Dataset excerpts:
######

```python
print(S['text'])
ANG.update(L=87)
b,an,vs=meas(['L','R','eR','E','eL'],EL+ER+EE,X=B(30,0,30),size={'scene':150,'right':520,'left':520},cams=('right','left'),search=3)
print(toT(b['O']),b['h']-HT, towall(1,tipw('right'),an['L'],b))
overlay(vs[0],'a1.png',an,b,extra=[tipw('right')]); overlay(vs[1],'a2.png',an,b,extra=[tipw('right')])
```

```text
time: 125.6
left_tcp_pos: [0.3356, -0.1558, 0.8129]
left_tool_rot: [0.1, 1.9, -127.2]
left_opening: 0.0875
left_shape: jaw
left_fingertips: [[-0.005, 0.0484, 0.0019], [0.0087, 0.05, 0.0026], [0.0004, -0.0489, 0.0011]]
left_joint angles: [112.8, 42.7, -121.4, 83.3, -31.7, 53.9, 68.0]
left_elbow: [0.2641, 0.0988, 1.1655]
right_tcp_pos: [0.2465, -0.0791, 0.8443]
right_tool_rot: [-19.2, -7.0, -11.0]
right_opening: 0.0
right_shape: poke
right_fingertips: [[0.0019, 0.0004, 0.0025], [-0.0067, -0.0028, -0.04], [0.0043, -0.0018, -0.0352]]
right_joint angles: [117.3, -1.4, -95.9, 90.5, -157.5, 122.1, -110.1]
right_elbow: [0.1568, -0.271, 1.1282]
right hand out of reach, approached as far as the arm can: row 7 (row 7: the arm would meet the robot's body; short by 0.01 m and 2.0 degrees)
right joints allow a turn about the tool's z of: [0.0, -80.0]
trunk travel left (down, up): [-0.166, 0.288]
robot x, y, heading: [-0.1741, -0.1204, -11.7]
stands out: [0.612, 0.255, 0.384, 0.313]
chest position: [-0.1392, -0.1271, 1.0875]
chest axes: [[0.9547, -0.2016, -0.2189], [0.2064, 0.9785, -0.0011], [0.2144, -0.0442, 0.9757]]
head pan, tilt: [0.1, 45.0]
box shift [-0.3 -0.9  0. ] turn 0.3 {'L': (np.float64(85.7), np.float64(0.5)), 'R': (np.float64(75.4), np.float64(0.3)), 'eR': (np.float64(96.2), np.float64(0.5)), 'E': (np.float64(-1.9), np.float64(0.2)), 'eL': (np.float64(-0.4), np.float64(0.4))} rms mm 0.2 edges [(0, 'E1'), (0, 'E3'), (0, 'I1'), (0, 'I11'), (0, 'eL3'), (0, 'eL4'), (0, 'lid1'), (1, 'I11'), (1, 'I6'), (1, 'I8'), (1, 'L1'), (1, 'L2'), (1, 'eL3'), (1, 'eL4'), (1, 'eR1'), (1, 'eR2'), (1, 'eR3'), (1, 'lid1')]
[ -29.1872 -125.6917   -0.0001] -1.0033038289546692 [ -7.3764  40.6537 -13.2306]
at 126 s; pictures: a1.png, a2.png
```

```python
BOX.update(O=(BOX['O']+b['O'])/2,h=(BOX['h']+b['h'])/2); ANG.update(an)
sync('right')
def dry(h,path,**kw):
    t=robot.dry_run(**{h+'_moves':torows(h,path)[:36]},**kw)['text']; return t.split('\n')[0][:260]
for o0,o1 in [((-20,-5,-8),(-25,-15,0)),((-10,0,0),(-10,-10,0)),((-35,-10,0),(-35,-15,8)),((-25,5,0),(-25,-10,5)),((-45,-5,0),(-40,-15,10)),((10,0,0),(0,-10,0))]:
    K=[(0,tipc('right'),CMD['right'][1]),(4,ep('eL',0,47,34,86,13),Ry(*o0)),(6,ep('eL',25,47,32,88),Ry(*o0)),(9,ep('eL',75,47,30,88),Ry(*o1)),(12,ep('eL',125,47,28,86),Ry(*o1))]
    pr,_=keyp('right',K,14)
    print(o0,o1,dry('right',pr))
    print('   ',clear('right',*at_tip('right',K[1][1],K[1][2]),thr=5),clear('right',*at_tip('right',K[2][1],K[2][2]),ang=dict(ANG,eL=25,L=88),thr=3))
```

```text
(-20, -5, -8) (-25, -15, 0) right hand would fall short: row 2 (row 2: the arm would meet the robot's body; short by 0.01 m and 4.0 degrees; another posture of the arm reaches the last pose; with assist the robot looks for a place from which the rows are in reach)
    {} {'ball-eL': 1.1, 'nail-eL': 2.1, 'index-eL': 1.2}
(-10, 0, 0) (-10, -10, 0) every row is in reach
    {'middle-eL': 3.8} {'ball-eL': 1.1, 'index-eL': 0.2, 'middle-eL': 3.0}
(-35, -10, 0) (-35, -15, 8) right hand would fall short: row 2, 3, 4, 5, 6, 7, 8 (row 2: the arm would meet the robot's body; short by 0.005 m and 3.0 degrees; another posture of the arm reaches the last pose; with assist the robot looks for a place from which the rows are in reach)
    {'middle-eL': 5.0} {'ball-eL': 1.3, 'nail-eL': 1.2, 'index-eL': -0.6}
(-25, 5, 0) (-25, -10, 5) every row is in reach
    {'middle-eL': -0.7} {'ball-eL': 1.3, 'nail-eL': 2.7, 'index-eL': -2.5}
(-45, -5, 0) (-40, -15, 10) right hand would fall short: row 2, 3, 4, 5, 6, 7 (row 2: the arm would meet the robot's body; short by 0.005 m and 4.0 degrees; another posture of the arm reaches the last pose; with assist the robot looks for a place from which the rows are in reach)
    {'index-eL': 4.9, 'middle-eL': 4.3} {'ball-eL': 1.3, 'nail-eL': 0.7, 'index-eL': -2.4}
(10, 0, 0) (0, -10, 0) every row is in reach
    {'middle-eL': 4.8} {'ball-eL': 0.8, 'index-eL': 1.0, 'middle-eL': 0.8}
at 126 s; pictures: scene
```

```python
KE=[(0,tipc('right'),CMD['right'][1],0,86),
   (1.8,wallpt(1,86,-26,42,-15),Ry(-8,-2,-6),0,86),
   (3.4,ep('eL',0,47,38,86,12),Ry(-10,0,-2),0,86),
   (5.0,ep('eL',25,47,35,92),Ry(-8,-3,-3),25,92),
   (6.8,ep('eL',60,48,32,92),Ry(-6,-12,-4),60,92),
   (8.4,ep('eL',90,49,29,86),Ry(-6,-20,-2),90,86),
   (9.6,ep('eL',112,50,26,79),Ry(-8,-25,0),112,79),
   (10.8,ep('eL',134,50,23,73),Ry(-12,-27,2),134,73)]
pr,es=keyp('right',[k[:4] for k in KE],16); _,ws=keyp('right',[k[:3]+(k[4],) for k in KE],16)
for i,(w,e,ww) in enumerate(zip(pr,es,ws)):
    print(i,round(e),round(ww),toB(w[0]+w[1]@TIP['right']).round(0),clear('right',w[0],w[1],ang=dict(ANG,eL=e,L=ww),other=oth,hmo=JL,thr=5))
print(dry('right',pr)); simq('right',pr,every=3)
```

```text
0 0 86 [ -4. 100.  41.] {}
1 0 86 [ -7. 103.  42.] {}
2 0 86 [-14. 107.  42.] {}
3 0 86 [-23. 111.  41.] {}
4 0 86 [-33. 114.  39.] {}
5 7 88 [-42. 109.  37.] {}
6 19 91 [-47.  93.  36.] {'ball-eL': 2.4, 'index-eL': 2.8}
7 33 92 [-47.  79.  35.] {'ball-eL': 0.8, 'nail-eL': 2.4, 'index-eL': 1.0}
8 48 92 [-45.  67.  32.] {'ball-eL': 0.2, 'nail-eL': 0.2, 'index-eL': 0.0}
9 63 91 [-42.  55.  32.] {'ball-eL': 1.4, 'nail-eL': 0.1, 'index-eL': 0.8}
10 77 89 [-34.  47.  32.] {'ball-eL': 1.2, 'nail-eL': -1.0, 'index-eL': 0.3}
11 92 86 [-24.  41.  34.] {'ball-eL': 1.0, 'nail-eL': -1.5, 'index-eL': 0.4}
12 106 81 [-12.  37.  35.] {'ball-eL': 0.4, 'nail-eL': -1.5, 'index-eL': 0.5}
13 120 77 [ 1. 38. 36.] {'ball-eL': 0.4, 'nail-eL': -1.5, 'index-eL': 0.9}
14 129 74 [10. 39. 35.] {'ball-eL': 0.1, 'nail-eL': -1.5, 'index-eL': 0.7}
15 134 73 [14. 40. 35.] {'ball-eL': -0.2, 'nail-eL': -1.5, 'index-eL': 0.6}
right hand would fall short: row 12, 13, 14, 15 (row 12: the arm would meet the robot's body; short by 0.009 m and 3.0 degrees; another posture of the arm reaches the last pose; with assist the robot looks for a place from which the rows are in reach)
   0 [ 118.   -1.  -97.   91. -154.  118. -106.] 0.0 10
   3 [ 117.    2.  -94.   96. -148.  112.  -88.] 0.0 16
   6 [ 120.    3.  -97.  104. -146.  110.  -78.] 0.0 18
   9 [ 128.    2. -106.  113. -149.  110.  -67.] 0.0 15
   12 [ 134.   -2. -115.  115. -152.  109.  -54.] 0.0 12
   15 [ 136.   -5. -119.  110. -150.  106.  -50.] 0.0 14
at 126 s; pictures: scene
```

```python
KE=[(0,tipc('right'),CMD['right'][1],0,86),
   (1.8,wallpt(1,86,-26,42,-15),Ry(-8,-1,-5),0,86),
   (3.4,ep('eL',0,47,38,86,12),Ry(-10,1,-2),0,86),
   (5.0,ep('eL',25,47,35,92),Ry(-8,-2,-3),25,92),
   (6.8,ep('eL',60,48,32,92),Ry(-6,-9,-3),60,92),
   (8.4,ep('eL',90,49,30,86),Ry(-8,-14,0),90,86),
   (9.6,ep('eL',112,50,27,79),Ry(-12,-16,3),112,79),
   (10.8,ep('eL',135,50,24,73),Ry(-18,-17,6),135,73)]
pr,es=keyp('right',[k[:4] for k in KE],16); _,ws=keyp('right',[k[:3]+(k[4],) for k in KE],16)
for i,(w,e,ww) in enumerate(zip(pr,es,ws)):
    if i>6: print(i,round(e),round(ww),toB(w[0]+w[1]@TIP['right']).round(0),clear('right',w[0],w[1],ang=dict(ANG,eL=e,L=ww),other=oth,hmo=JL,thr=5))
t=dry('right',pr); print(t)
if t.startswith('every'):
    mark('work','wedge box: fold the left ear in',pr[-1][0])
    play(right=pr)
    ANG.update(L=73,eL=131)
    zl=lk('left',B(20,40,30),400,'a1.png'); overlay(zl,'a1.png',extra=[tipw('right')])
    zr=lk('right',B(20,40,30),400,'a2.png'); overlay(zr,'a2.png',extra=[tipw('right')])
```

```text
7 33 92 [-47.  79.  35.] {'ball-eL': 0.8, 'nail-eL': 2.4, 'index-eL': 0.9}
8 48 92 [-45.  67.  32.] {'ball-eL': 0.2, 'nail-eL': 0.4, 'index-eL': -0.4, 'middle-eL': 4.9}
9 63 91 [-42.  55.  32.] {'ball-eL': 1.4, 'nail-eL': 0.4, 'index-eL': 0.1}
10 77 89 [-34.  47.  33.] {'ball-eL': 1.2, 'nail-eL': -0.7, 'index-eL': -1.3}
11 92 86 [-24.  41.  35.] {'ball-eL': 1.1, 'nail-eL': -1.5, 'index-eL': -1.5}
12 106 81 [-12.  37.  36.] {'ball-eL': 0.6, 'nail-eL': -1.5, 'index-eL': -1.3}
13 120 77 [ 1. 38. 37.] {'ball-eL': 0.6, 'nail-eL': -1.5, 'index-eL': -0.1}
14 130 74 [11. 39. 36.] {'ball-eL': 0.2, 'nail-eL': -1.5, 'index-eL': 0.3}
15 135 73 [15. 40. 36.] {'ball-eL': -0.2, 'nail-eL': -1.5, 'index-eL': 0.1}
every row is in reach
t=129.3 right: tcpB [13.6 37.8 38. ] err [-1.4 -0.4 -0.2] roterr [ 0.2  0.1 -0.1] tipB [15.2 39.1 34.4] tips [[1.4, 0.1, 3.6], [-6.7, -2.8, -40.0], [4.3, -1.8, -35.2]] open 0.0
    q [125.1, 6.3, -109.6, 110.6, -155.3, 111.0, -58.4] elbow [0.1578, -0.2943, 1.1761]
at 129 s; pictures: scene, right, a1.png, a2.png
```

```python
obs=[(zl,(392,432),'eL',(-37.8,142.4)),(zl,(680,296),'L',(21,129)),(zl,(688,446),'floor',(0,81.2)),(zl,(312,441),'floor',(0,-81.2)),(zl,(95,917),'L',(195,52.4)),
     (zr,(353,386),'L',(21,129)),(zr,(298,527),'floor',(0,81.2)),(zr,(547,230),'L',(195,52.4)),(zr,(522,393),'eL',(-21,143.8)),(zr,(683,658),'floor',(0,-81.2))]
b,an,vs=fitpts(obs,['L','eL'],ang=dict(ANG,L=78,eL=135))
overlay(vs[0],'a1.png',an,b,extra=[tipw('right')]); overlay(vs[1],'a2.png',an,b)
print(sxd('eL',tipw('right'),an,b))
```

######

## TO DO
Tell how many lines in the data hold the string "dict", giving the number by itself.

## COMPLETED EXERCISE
4